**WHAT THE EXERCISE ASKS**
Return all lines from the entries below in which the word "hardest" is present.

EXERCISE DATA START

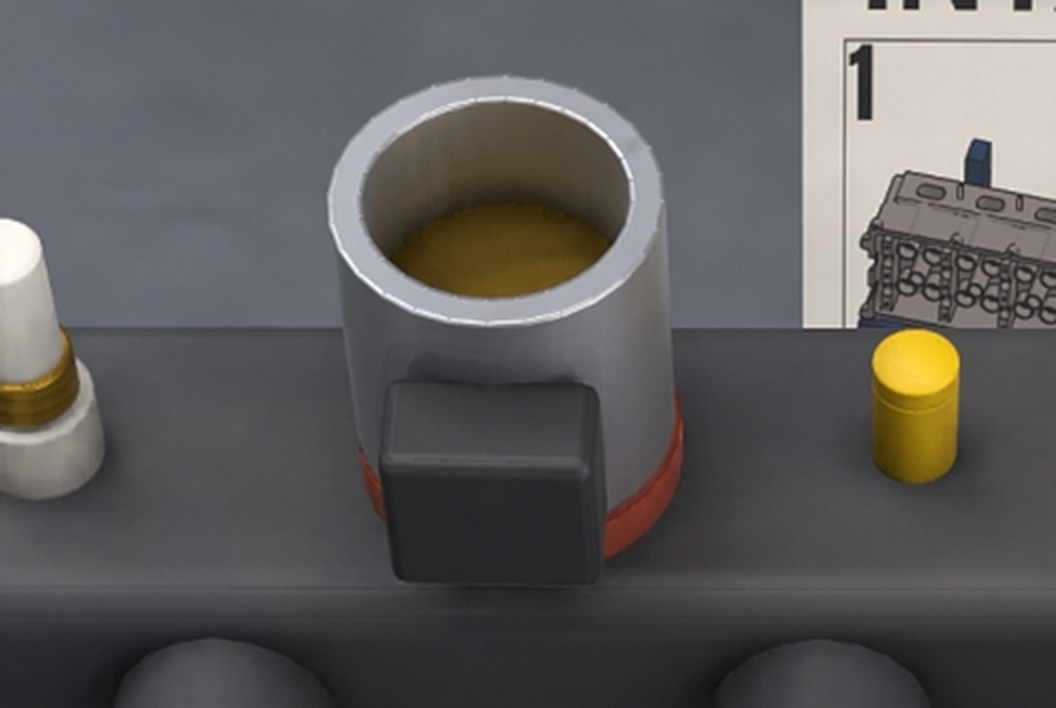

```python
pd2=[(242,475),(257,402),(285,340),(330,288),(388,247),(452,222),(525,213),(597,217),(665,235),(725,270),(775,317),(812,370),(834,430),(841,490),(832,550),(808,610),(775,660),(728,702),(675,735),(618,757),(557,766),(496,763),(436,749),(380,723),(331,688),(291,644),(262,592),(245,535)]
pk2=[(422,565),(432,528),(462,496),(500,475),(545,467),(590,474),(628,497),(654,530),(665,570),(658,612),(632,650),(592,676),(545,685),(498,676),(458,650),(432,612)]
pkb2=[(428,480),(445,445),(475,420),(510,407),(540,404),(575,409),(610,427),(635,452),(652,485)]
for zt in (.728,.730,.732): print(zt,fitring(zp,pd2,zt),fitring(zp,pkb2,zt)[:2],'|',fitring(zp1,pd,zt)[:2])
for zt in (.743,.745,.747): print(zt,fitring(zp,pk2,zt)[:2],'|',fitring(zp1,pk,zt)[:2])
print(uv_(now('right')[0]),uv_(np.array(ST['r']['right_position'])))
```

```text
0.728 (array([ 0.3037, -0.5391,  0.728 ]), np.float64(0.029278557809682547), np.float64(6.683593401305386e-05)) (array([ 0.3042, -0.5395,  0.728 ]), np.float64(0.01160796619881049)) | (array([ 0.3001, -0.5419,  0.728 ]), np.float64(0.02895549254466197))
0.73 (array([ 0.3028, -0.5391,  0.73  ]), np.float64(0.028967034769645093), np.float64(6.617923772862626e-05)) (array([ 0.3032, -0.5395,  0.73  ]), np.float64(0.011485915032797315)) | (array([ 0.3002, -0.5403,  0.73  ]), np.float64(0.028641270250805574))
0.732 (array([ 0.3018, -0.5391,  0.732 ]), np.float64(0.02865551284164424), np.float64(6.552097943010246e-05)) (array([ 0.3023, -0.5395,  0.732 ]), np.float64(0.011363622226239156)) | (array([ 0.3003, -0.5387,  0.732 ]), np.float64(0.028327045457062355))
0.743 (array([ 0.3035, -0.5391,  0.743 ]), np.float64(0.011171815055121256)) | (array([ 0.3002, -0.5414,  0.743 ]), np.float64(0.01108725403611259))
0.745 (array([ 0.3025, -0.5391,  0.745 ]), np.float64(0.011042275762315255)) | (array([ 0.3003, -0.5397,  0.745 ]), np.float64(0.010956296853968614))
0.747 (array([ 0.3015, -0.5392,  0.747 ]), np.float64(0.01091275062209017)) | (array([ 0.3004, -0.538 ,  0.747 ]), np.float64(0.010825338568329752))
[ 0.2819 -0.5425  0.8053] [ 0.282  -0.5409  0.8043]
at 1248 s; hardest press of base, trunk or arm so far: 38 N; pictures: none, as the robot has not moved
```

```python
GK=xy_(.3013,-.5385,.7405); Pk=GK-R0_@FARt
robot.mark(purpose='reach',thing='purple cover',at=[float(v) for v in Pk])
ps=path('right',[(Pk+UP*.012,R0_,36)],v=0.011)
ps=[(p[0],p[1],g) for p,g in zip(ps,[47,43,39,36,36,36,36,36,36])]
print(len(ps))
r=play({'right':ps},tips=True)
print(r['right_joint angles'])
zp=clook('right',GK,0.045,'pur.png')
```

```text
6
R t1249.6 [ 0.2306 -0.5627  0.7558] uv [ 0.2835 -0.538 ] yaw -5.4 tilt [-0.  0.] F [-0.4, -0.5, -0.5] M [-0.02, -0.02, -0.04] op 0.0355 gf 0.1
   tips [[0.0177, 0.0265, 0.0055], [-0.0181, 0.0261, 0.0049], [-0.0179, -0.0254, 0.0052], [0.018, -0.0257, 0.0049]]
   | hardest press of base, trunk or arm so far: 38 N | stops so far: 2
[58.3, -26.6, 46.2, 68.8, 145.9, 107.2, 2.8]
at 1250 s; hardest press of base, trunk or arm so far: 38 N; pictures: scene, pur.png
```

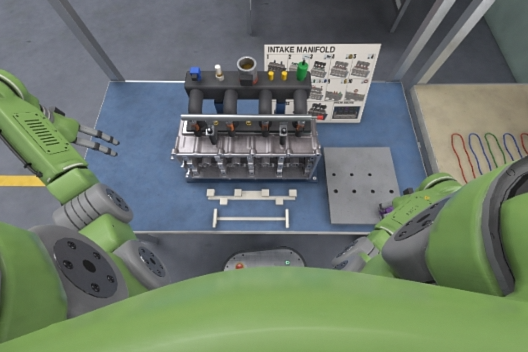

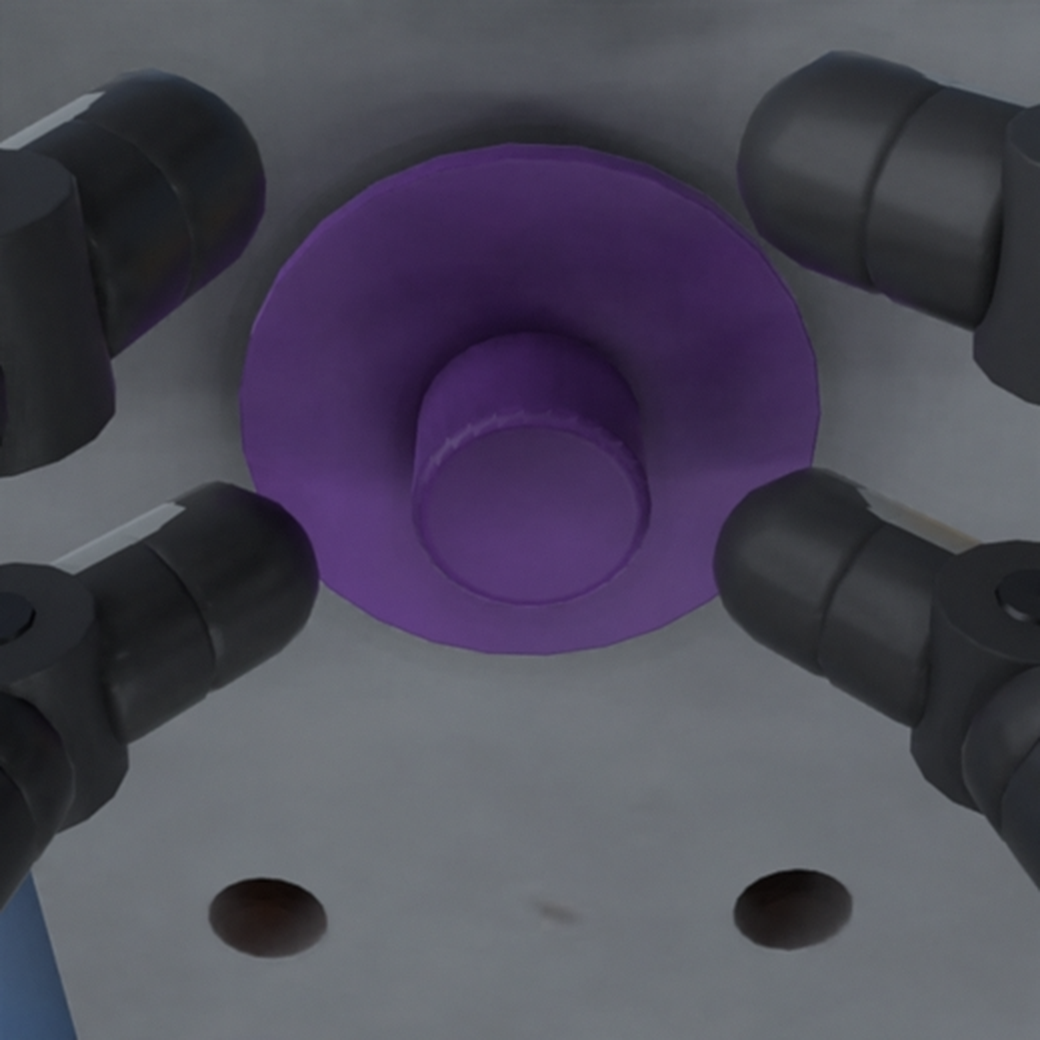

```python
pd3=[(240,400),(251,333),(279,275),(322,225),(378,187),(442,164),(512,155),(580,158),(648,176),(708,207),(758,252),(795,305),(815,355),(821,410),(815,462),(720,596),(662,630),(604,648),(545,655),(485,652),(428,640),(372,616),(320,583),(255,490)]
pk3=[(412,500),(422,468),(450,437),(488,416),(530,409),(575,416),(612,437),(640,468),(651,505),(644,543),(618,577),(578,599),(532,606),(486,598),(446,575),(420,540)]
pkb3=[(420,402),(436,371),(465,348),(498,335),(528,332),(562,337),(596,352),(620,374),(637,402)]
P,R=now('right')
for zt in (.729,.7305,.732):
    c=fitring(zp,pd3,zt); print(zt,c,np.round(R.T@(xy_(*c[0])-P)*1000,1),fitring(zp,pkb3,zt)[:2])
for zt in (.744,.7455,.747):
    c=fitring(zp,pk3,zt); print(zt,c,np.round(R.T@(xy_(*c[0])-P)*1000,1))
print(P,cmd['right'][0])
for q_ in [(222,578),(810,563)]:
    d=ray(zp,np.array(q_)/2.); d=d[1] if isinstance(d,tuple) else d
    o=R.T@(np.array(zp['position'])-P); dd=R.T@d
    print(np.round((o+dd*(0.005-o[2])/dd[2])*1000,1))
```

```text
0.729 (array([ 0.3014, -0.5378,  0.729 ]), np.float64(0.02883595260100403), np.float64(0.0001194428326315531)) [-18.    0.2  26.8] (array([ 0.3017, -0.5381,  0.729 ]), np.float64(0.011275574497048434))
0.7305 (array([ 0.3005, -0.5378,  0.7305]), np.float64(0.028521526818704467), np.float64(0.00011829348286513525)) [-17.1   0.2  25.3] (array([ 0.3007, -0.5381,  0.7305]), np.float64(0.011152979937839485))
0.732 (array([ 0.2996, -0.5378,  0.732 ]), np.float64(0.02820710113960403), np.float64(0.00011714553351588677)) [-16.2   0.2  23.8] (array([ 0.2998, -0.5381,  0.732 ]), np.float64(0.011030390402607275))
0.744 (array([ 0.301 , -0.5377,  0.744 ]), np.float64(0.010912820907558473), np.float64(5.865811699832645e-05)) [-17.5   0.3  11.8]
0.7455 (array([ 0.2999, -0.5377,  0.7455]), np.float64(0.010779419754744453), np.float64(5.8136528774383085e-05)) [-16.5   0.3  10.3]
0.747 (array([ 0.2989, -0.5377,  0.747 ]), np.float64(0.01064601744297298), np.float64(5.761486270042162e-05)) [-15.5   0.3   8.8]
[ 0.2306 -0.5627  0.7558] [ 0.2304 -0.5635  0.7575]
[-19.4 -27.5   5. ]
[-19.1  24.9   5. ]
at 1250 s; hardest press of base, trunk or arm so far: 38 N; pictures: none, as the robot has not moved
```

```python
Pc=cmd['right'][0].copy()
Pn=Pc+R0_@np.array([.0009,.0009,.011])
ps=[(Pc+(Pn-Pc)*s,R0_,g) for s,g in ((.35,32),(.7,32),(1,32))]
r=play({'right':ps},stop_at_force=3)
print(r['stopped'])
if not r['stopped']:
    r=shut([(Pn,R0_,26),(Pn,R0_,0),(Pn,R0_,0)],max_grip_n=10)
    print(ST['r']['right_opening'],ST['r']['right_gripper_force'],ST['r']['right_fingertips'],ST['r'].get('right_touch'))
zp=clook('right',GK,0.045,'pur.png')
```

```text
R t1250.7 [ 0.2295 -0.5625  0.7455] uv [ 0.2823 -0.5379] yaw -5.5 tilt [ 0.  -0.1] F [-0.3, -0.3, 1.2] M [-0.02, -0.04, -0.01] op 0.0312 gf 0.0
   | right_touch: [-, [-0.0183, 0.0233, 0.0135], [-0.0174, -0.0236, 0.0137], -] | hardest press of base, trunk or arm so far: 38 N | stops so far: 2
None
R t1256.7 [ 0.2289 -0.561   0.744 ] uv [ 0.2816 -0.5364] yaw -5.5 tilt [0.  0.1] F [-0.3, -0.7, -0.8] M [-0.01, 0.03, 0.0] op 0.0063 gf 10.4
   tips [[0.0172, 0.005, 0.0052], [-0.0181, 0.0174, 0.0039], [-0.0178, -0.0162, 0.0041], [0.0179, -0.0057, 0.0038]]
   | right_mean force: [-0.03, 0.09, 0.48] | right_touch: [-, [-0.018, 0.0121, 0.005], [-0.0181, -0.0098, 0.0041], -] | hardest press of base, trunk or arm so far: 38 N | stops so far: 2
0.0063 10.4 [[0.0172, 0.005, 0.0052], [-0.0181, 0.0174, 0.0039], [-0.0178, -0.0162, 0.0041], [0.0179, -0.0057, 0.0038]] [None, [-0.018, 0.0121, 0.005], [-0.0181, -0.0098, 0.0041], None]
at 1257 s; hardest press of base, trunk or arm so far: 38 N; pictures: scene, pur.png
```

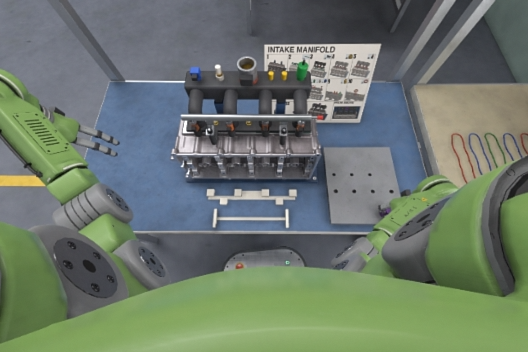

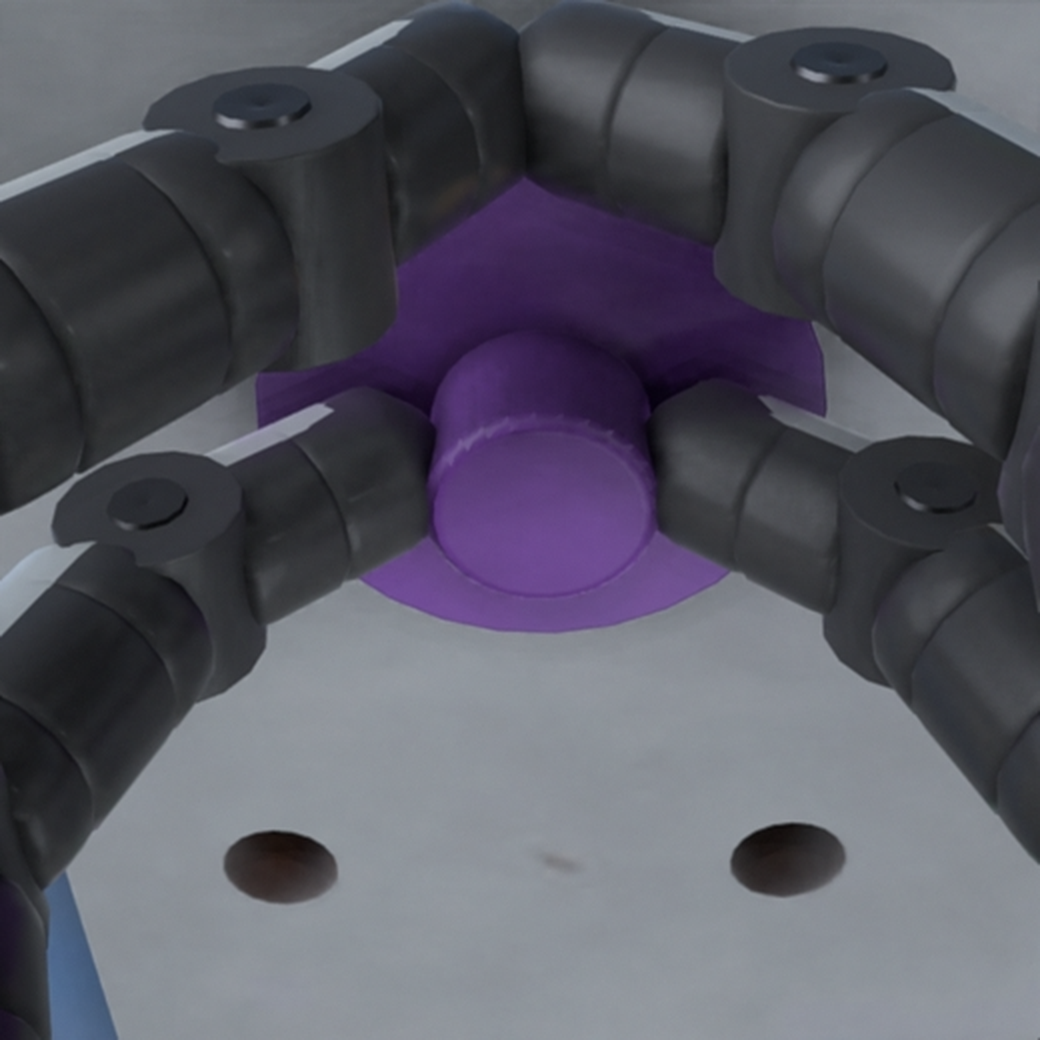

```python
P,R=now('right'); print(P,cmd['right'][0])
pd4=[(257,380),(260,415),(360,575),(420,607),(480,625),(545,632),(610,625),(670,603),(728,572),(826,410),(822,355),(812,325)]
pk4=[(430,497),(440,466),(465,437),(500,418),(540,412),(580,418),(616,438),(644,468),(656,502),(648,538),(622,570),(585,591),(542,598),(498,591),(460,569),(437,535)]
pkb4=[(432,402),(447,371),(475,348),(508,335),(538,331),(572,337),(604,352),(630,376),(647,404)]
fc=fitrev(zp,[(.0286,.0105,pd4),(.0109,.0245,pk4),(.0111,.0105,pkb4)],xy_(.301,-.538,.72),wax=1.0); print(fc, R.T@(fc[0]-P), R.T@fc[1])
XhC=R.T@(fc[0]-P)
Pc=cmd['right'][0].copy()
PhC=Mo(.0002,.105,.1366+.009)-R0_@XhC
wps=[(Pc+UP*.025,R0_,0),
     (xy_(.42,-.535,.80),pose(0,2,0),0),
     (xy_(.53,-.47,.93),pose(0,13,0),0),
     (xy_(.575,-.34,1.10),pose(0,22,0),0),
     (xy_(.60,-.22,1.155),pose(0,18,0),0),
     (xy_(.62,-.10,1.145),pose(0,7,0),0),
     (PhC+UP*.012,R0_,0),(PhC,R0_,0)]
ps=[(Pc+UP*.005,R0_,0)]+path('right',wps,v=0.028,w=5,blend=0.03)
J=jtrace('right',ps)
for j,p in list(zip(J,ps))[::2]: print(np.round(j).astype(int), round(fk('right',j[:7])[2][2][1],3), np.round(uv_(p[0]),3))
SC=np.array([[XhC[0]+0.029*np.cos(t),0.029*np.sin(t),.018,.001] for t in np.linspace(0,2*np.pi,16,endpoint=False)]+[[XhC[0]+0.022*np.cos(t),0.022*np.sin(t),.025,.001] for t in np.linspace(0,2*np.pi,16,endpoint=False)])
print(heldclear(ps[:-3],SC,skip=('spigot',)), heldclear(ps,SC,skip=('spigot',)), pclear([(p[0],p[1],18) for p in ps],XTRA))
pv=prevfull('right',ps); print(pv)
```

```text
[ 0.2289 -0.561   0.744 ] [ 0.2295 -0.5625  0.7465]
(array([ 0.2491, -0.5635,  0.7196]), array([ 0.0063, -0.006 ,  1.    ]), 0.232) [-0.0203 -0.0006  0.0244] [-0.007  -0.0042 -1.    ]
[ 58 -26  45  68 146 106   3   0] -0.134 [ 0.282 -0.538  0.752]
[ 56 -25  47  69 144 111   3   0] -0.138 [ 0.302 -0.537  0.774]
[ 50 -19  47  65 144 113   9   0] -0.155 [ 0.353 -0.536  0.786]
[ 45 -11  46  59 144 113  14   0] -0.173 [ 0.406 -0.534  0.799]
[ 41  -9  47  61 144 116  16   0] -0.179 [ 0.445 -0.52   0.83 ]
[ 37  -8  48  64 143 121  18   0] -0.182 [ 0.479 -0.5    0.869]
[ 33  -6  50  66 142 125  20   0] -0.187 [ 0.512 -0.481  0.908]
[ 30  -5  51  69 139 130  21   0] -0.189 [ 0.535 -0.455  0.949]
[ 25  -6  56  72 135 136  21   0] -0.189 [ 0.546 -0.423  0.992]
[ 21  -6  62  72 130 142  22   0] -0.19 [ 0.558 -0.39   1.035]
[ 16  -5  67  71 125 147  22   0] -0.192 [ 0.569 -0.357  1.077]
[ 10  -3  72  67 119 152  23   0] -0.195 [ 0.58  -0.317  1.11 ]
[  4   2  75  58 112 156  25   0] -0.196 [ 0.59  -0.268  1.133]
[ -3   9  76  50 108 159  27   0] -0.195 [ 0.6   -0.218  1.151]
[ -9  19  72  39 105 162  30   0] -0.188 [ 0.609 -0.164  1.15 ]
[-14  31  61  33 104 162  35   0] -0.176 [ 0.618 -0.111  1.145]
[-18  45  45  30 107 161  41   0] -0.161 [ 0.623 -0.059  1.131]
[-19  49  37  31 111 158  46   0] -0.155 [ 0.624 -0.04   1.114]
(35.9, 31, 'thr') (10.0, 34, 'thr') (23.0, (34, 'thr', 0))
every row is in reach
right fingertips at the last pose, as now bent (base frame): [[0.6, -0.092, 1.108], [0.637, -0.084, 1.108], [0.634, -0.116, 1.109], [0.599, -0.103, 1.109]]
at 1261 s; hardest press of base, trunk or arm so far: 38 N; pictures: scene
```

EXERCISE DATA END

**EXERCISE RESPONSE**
at 1248 s; hardest press of base, trunk or arm so far: 38 N; pictures: none, as the robot has not moved
   | hardest press of base, trunk or arm so far: 38 N | stops so far: 2
at 1250 s; hardest press of base, trunk or arm so far: 38 N; pictures: scene, pur.png
at 1250 s; hardest press of base, trunk or arm so far: 38 N; pictures: none, as the robot has not moved
   | right_touch: [-, [-0.0183, 0.0233, 0.0135], [-0.0174, -0.0236, 0.0137], -] | hardest press of base, trunk or arm so far: 38 N | stops so far: 2
   | right_mean force: [-0.03, 0.09, 0.48] | right_touch: [-, [-0.018, 0.0121, 0.005], [-0.0181, -0.0098, 0.0041], -] | hardest press of base, trunk or arm so far: 38 N | stops so far: 2
at 1257 s; hardest press of base, trunk or arm so far: 38 N; pictures: scene, pur.png
at 1261 s; hardest press of base, trunk or arm so far: 38 N; pictures: scene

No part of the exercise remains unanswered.